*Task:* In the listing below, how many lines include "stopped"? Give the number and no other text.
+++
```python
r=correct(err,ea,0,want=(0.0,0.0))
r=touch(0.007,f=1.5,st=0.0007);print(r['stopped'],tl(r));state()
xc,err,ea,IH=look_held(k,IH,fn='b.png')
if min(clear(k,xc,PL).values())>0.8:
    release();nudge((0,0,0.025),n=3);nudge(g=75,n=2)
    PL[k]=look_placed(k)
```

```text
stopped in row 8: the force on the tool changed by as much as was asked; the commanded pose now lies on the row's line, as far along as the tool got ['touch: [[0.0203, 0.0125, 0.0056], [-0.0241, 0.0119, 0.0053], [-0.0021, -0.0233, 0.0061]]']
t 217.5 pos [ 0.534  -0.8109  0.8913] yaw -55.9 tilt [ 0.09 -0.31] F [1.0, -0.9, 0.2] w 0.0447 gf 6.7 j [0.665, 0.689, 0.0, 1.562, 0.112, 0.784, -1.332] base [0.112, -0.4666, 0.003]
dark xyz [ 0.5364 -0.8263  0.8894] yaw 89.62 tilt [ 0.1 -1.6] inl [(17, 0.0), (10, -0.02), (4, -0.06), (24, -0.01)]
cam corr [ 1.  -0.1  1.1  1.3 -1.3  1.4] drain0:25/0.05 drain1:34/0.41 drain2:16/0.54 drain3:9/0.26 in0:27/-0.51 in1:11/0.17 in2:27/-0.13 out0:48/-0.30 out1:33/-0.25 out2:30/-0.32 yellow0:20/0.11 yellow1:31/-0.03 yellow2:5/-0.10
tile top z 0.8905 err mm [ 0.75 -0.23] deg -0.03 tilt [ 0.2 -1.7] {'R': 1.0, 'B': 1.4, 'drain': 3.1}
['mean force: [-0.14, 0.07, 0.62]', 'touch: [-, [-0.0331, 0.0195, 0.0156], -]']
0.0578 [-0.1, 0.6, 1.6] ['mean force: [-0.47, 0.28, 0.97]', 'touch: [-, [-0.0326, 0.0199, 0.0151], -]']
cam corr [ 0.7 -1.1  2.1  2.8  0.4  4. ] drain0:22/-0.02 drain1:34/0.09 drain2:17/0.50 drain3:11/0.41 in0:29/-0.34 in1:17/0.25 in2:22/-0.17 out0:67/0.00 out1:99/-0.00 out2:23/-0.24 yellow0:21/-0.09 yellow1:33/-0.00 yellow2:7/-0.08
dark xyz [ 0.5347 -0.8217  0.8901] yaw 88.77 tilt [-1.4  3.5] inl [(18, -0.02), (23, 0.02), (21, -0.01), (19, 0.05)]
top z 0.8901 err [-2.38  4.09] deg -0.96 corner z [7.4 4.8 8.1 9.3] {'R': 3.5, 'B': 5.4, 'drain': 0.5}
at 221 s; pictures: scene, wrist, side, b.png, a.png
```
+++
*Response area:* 2